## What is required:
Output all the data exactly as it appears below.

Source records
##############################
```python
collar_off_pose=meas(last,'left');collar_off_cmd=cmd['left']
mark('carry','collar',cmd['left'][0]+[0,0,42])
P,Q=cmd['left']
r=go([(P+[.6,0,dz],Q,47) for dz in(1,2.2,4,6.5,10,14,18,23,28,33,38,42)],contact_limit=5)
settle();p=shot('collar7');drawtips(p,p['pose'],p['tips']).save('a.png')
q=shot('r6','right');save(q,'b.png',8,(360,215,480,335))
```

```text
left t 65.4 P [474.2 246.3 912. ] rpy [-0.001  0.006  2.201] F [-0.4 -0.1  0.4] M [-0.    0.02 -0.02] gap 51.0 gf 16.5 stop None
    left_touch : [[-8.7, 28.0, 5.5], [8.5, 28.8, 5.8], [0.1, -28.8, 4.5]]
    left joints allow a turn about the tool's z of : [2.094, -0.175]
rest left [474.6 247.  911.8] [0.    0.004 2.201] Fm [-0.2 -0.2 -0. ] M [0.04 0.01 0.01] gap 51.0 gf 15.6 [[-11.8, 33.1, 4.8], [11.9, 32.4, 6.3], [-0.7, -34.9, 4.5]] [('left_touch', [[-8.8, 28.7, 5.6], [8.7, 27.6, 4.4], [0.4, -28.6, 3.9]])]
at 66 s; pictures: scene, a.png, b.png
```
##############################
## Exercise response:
```python
collar_off_pose=meas(last,'left');collar_off_cmd=cmd['left']
mark('carry','collar',cmd['left'][0]+[0,0,42])
P,Q=cmd['left']
r=go([(P+[.6,0,dz],Q,47) for dz in(1,2.2,4,6.5,10,14,18,23,28,33,38,42)],contact_limit=5)
settle();p=shot('collar7');drawtips(p,p['pose'],p['tips']).save('a.png')
q=shot('r6','right');save(q,'b.png',8,(360,215,480,335))
```

```text
left t 65.4 P [474.2 246.3 912. ] rpy [-0.001  0.006  2.201] F [-0.4 -0.1  0.4] M [-0.    0.02 -0.02] gap 51.0 gf 16.5 stop None
    left_touch : [[-8.7, 28.0, 5.5], [8.5, 28.8, 5.8], [0.1, -28.8, 4.5]]
    left joints allow a turn about the tool's z of : [2.094, -0.175]
rest left [474.6 247.  911.8] [0.    0.004 2.201] Fm [-0.2 -0.2 -0. ] M [0.04 0.01 0.01] gap 51.0 gf 15.6 [[-11.8, 33.1, 4.8], [11.9, 32.4, 6.3], [-0.7, -34.9, 4.5]] [('left_touch', [[-8.8, 28.7, 5.6], [8.7, 27.6, 4.4], [0.4, -28.6, 3.9]])]
at 66 s; pictures: scene, a.png, b.png
```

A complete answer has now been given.